I am such a loser.

I (17M) suck at everything in life. I just sit around do nothing and complain and complain. Like I have some kind of hard life.

Like i'm so f*cking spoiled and lazy it's unbelievable. Why the hell should I live? No one needs to endure my bullshit. I wish I could die!

I'm a coward walking away from every responsibility in my life.

I think I will start starving myself again even if it makes no sense. It makes me even a worse loser and spoiled useless brat and burden on everyone.

Do I want to get attention by starving myself or something?

Like I should just d*e.

Like I should just stand up and do things and change.

It's my fault I don't change. I'm the useless piece of s*it human being.

I should d*e.

Like why can't I even get myself to shower or brush my teeth. Like I can stand up to go to the toilet and shit, but I can't f*cking pull my lazy spoiled useless evil self up to just shower or brush my teeth.
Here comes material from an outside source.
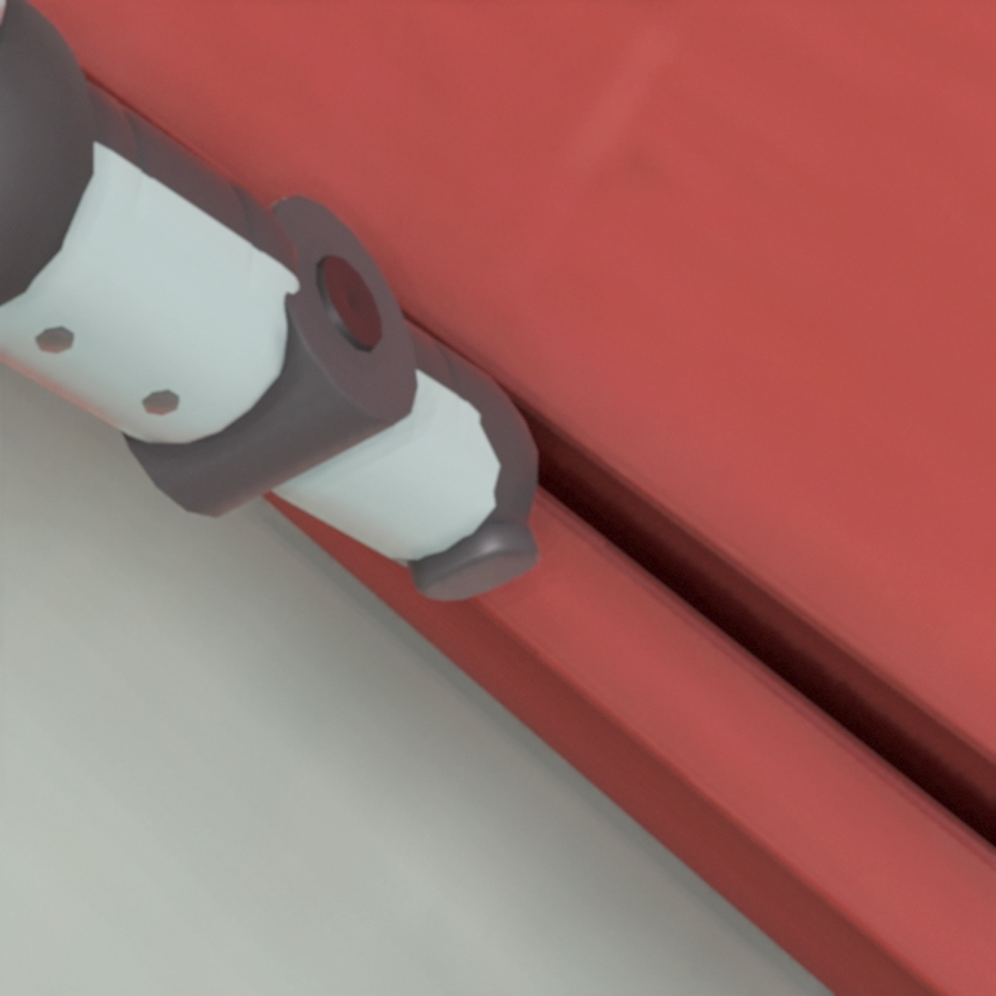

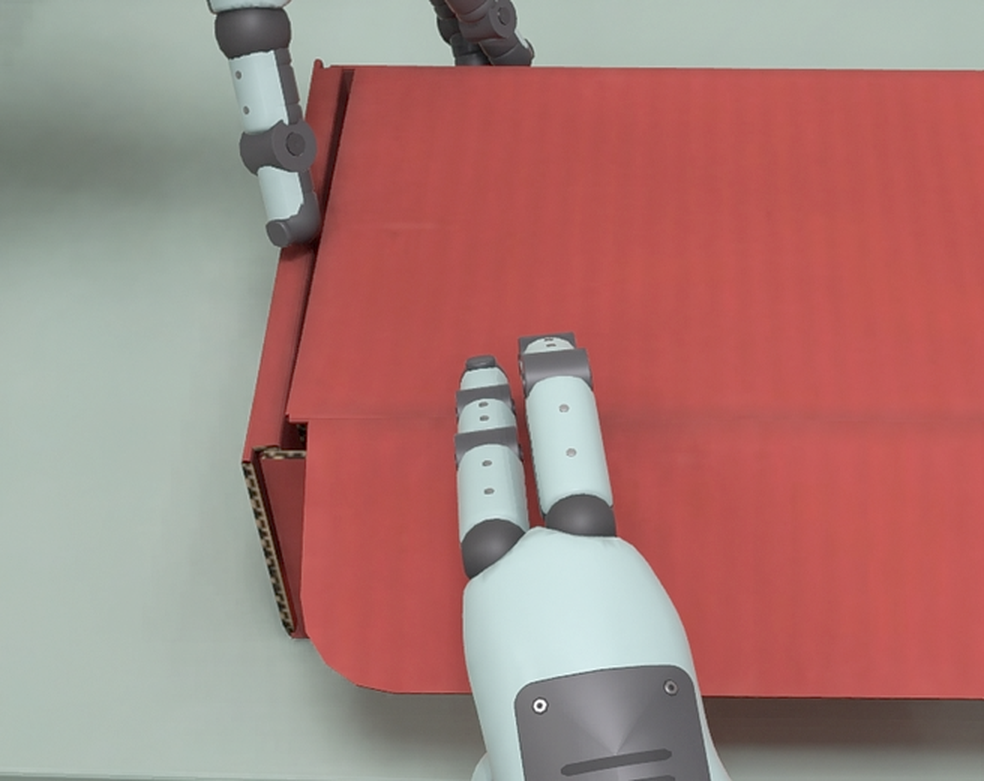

Like i'm purposefully lazy.

Like I deserve every pain in this world.

Yeah people say I should get therapy but i'm too weak for therapy because for therapy you need to be able to do something and not be me.

Like I try and am in therapy like i'm in a mental hospital right now but I still suck.

Don't even get up and convince myself to take my meds because oh i'm ashamed of people looking at me weird how pathetic.

My life is just a pathetic waste of space.